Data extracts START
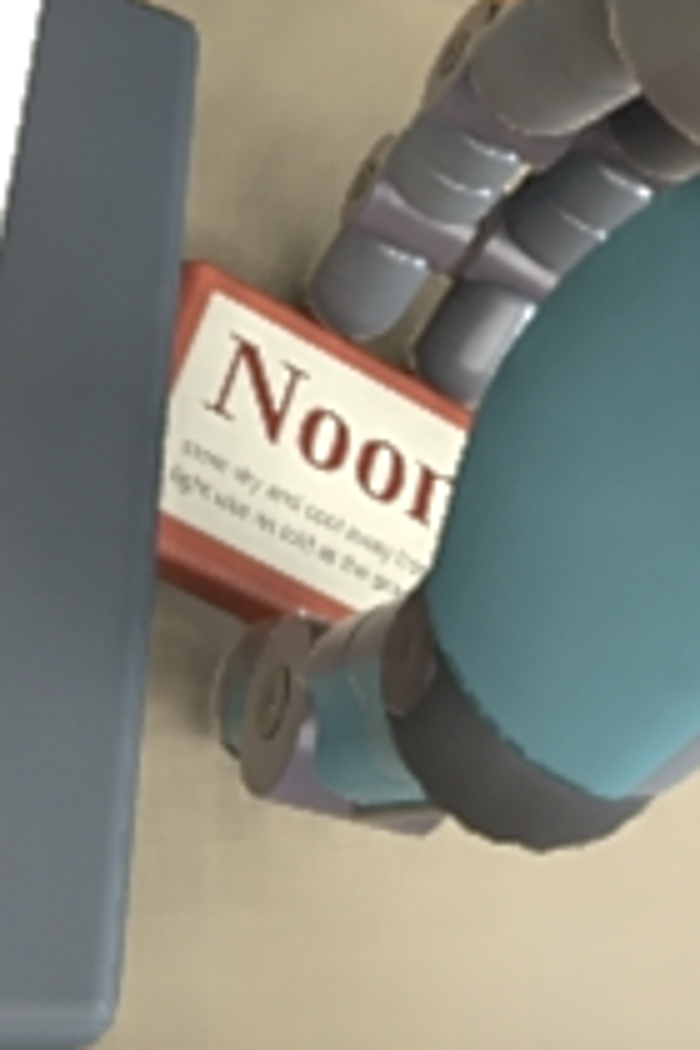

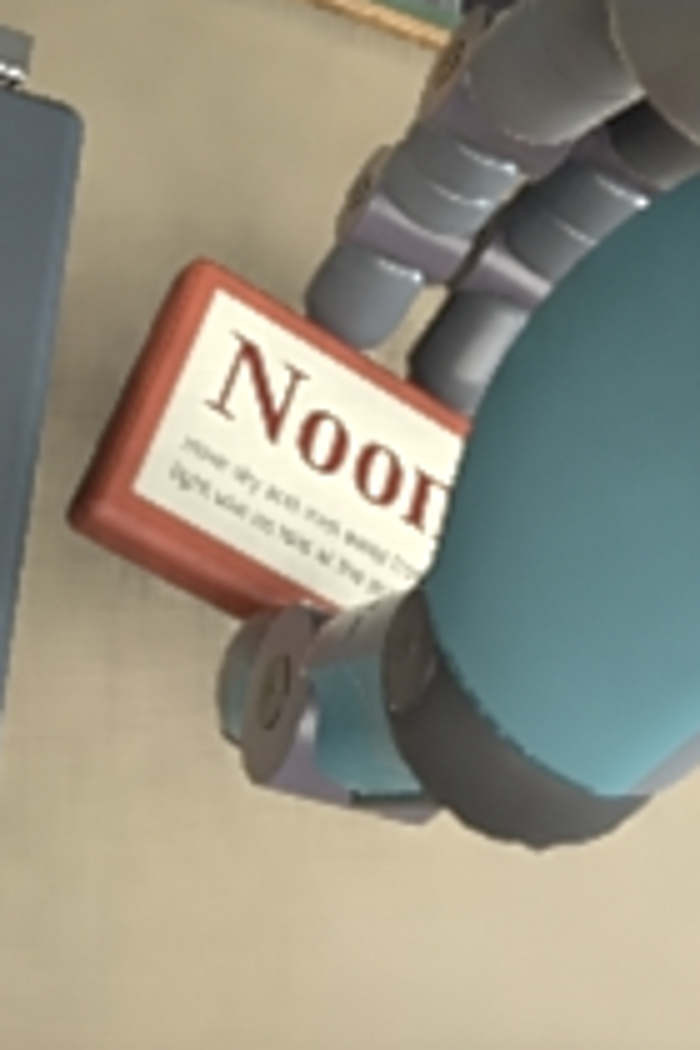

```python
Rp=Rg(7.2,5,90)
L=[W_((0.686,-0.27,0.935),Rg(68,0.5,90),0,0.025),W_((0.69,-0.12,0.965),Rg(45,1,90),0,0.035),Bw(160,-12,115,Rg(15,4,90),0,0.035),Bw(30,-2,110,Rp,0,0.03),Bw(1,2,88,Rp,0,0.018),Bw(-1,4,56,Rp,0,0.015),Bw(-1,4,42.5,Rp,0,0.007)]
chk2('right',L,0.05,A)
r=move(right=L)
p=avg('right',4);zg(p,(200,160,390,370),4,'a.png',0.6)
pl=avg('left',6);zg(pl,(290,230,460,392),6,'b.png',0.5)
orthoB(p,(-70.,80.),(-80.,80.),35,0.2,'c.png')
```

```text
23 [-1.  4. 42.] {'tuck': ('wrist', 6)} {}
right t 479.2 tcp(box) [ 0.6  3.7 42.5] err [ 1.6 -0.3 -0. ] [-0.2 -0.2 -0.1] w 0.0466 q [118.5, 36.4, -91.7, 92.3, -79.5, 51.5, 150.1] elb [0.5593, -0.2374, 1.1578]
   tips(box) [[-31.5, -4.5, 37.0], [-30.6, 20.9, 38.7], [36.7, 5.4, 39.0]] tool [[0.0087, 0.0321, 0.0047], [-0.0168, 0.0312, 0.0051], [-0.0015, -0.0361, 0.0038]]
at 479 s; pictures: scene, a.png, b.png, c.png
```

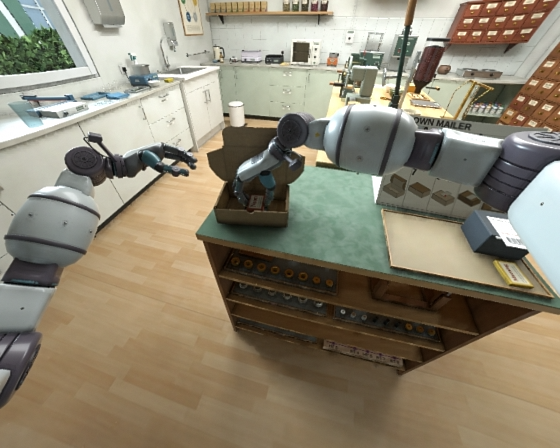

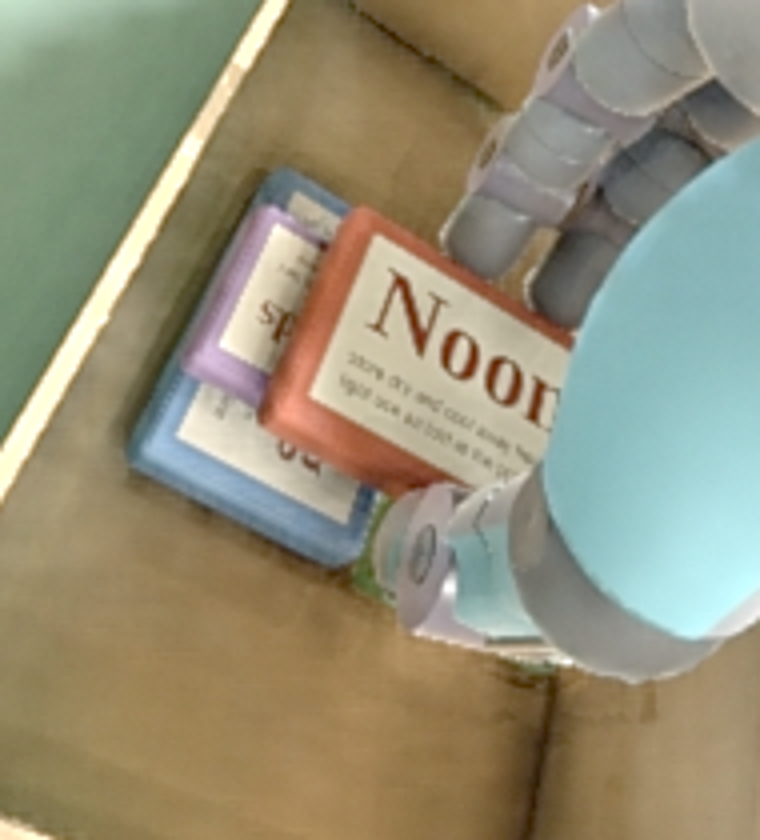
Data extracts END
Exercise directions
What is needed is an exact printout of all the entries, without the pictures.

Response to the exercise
```python
Rp=Rg(7.2,5,90)
L=[W_((0.686,-0.27,0.935),Rg(68,0.5,90),0,0.025),W_((0.69,-0.12,0.965),Rg(45,1,90),0,0.035),Bw(160,-12,115,Rg(15,4,90),0,0.035),Bw(30,-2,110,Rp,0,0.03),Bw(1,2,88,Rp,0,0.018),Bw(-1,4,56,Rp,0,0.015),Bw(-1,4,42.5,Rp,0,0.007)]
chk2('right',L,0.05,A)
r=move(right=L)
p=avg('right',4);zg(p,(200,160,390,370),4,'a.png',0.6)
pl=avg('left',6);zg(pl,(290,230,460,392),6,'b.png',0.5)
orthoB(p,(-70.,80.),(-80.,80.),35,0.2,'c.png')
```

```text
23 [-1.  4. 42.] {'tuck': ('wrist', 6)} {}
right t 479.2 tcp(box) [ 0.6  3.7 42.5] err [ 1.6 -0.3 -0. ] [-0.2 -0.2 -0.1] w 0.0466 q [118.5, 36.4, -91.7, 92.3, -79.5, 51.5, 150.1] elb [0.5593, -0.2374, 1.1578]
   tips(box) [[-31.5, -4.5, 37.0], [-30.6, 20.9, 38.7], [36.7, 5.4, 39.0]] tool [[0.0087, 0.0321, 0.0047], [-0.0168, 0.0312, 0.0051], [-0.0015, -0.0361, 0.0038]]
at 479 s; pictures: scene, a.png, b.png, c.png
```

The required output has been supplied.